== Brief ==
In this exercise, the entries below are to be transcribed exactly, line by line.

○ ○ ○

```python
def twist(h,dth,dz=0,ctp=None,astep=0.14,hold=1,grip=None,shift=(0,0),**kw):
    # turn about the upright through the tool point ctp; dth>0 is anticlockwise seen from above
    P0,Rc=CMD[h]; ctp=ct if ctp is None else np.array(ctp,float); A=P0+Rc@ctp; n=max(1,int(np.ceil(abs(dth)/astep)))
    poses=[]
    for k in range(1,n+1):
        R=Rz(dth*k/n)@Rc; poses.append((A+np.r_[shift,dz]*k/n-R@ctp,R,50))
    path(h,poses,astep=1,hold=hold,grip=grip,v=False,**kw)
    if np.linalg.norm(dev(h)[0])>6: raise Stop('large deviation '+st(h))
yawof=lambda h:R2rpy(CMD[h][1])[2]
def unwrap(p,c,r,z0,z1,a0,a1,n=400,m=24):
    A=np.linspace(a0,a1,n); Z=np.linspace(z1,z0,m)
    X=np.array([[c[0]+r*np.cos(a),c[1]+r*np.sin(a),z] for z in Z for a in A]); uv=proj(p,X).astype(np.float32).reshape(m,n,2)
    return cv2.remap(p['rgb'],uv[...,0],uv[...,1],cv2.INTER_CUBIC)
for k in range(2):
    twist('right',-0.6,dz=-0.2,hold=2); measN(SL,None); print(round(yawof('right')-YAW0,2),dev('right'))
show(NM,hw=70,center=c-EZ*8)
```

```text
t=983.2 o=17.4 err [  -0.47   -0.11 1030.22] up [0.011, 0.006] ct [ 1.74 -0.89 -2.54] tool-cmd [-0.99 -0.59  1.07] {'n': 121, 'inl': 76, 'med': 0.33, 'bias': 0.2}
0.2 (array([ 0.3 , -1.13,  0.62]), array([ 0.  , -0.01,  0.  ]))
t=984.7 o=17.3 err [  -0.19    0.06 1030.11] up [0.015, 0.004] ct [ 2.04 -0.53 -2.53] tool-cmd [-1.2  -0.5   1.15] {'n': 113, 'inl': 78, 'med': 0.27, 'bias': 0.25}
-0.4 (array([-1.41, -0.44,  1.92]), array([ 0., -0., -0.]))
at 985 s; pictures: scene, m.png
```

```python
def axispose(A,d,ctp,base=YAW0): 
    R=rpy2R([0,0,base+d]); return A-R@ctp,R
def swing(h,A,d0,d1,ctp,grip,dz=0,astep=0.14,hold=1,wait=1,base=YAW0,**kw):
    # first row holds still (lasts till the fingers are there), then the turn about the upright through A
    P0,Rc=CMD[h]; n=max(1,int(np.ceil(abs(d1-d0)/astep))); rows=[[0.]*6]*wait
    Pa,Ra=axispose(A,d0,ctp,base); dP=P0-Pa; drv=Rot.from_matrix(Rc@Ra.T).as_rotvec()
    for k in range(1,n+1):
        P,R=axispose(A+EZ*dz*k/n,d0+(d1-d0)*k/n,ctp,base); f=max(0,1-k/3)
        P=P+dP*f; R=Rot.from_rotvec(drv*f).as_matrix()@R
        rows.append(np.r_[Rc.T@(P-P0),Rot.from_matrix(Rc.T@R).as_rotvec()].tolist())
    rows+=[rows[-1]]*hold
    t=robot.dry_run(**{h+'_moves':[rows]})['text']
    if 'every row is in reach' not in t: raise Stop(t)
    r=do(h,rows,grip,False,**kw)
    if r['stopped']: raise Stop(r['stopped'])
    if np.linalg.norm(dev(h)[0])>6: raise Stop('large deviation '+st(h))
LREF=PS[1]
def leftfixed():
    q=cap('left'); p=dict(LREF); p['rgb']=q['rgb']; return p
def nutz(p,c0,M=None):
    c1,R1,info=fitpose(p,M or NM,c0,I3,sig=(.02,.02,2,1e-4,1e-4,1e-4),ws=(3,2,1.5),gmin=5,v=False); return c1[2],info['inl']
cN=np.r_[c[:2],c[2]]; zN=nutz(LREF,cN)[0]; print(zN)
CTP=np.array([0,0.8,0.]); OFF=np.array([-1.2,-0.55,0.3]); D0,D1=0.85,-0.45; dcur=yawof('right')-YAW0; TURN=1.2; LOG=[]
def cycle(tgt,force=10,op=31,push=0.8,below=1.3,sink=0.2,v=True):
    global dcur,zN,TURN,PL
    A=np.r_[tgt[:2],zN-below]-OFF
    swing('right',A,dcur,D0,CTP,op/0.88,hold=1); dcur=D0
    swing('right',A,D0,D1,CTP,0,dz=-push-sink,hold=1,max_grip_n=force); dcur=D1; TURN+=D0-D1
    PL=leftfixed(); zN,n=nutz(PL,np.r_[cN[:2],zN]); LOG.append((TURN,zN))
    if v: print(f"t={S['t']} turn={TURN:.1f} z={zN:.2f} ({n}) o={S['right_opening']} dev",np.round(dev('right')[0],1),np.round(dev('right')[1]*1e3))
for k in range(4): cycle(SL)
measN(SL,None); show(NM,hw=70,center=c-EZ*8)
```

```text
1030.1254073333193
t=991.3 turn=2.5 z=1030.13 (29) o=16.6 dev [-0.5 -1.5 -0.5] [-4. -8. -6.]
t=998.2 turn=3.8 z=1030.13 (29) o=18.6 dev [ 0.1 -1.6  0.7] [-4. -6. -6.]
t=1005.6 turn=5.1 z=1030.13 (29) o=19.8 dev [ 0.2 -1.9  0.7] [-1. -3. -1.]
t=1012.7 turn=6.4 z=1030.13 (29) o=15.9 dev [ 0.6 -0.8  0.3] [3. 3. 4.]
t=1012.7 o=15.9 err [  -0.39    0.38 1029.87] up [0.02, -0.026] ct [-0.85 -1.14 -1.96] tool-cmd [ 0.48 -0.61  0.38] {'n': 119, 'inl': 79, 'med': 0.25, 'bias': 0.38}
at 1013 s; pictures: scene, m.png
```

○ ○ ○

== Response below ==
```python
def twist(h,dth,dz=0,ctp=None,astep=0.14,hold=1,grip=None,shift=(0,0),**kw):
    # turn about the upright through the tool point ctp; dth>0 is anticlockwise seen from above
    P0,Rc=CMD[h]; ctp=ct if ctp is None else np.array(ctp,float); A=P0+Rc@ctp; n=max(1,int(np.ceil(abs(dth)/astep)))
    poses=[]
    for k in range(1,n+1):
        R=Rz(dth*k/n)@Rc; poses.append((A+np.r_[shift,dz]*k/n-R@ctp,R,50))
    path(h,poses,astep=1,hold=hold,grip=grip,v=False,**kw)
    if np.linalg.norm(dev(h)[0])>6: raise Stop('large deviation '+st(h))
yawof=lambda h:R2rpy(CMD[h][1])[2]
def unwrap(p,c,r,z0,z1,a0,a1,n=400,m=24):
    A=np.linspace(a0,a1,n); Z=np.linspace(z1,z0,m)
    X=np.array([[c[0]+r*np.cos(a),c[1]+r*np.sin(a),z] for z in Z for a in A]); uv=proj(p,X).astype(np.float32).reshape(m,n,2)
    return cv2.remap(p['rgb'],uv[...,0],uv[...,1],cv2.INTER_CUBIC)
for k in range(2):
    twist('right',-0.6,dz=-0.2,hold=2); measN(SL,None); print(round(yawof('right')-YAW0,2),dev('right'))
show(NM,hw=70,center=c-EZ*8)
```

```text
t=983.2 o=17.4 err [  -0.47   -0.11 1030.22] up [0.011, 0.006] ct [ 1.74 -0.89 -2.54] tool-cmd [-0.99 -0.59  1.07] {'n': 121, 'inl': 76, 'med': 0.33, 'bias': 0.2}
0.2 (array([ 0.3 , -1.13,  0.62]), array([ 0.  , -0.01,  0.  ]))
t=984.7 o=17.3 err [  -0.19    0.06 1030.11] up [0.015, 0.004] ct [ 2.04 -0.53 -2.53] tool-cmd [-1.2  -0.5   1.15] {'n': 113, 'inl': 78, 'med': 0.27, 'bias': 0.25}
-0.4 (array([-1.41, -0.44,  1.92]), array([ 0., -0., -0.]))
at 985 s; pictures: scene, m.png
```

```python
def axispose(A,d,ctp,base=YAW0): 
    R=rpy2R([0,0,base+d]); return A-R@ctp,R
def swing(h,A,d0,d1,ctp,grip,dz=0,astep=0.14,hold=1,wait=1,base=YAW0,**kw):
    # first row holds still (lasts till the fingers are there), then the turn about the upright through A
    P0,Rc=CMD[h]; n=max(1,int(np.ceil(abs(d1-d0)/astep))); rows=[[0.]*6]*wait
    Pa,Ra=axispose(A,d0,ctp,base); dP=P0-Pa; drv=Rot.from_matrix(Rc@Ra.T).as_rotvec()
    for k in range(1,n+1):
        P,R=axispose(A+EZ*dz*k/n,d0+(d1-d0)*k/n,ctp,base); f=max(0,1-k/3)
        P=P+dP*f; R=Rot.from_rotvec(drv*f).as_matrix()@R
        rows.append(np.r_[Rc.T@(P-P0),Rot.from_matrix(Rc.T@R).as_rotvec()].tolist())
    rows+=[rows[-1]]*hold
    t=robot.dry_run(**{h+'_moves':[rows]})['text']
    if 'every row is in reach' not in t: raise Stop(t)
    r=do(h,rows,grip,False,**kw)
    if r['stopped']: raise Stop(r['stopped'])
    if np.linalg.norm(dev(h)[0])>6: raise Stop('large deviation '+st(h))
LREF=PS[1]
def leftfixed():
    q=cap('left'); p=dict(LREF); p['rgb']=q['rgb']; return p
def nutz(p,c0,M=None):
    c1,R1,info=fitpose(p,M or NM,c0,I3,sig=(.02,.02,2,1e-4,1e-4,1e-4),ws=(3,2,1.5),gmin=5,v=False); return c1[2],info['inl']
cN=np.r_[c[:2],c[2]]; zN=nutz(LREF,cN)[0]; print(zN)
CTP=np.array([0,0.8,0.]); OFF=np.array([-1.2,-0.55,0.3]); D0,D1=0.85,-0.45; dcur=yawof('right')-YAW0; TURN=1.2; LOG=[]
def cycle(tgt,force=10,op=31,push=0.8,below=1.3,sink=0.2,v=True):
    global dcur,zN,TURN,PL
    A=np.r_[tgt[:2],zN-below]-OFF
    swing('right',A,dcur,D0,CTP,op/0.88,hold=1); dcur=D0
    swing('right',A,D0,D1,CTP,0,dz=-push-sink,hold=1,max_grip_n=force); dcur=D1; TURN+=D0-D1
    PL=leftfixed(); zN,n=nutz(PL,np.r_[cN[:2],zN]); LOG.append((TURN,zN))
    if v: print(f"t={S['t']} turn={TURN:.1f} z={zN:.2f} ({n}) o={S['right_opening']} dev",np.round(dev('right')[0],1),np.round(dev('right')[1]*1e3))
for k in range(4): cycle(SL)
measN(SL,None); show(NM,hw=70,center=c-EZ*8)
```

```text
1030.1254073333193
t=991.3 turn=2.5 z=1030.13 (29) o=16.6 dev [-0.5 -1.5 -0.5] [-4. -8. -6.]
t=998.2 turn=3.8 z=1030.13 (29) o=18.6 dev [ 0.1 -1.6  0.7] [-4. -6. -6.]
t=1005.6 turn=5.1 z=1030.13 (29) o=19.8 dev [ 0.2 -1.9  0.7] [-1. -3. -1.]
t=1012.7 turn=6.4 z=1030.13 (29) o=15.9 dev [ 0.6 -0.8  0.3] [3. 3. 4.]
t=1012.7 o=15.9 err [  -0.39    0.38 1029.87] up [0.02, -0.026] ct [-0.85 -1.14 -1.96] tool-cmd [ 0.48 -0.61  0.38] {'n': 119, 'inl': 79, 'med': 0.25, 'bias': 0.38}
at 1013 s; pictures: scene, m.png
```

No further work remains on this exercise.